New $500 Resale DVC Transfer Fee

So this could be their idea of discouraging commercial renters from buying contracts to strip and then sell the carcass? Because I have definitely noticed a lot of stripped resale contracts out there with no points in the next year (because they’ve already been borrowed…)

Lets put it this way,.,it certainly isn’t going to be welcomed by those who buy and sell a lot with the commercial purpose intention.

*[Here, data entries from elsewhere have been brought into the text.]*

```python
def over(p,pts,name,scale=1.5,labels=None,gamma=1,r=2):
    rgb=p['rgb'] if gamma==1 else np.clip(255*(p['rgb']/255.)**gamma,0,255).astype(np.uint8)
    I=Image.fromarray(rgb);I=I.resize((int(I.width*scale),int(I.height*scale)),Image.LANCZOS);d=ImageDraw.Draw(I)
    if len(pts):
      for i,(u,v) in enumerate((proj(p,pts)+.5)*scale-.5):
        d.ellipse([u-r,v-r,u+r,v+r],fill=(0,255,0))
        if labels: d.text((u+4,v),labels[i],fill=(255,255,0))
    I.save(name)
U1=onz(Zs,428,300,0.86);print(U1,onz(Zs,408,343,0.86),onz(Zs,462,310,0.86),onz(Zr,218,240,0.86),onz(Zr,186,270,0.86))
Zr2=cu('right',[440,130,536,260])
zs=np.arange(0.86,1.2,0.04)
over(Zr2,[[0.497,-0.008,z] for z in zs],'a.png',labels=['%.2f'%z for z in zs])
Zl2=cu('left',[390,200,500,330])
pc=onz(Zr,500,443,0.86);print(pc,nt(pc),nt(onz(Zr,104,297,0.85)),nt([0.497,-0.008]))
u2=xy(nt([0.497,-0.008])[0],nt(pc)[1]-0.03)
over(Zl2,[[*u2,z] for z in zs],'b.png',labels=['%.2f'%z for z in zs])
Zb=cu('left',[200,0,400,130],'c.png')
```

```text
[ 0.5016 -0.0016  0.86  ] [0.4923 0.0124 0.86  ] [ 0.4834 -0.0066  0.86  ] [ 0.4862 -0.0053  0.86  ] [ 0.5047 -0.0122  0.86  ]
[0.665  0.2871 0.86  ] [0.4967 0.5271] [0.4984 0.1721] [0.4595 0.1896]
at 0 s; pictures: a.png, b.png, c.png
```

Even at $500, I am not sure it will deter anyone, but I could see them saying this might be a positive consequence of it!
 
4) They think it’s reasonable to charge for this work since it was done once already when the points were purchased direct and is a misuse of dues to do it twice or more on the same already sold by DVC contract.
Was this a typo?

They think it is reasonable to charge the $500 but then it is a misuse of dues if they do it again?

Maybe I'm just not understanding as I have not listened to the show.
 
This could push them to just keep the contract and use it rent more rather than sell it.

True. DVC still has a commercial use policy in play to use.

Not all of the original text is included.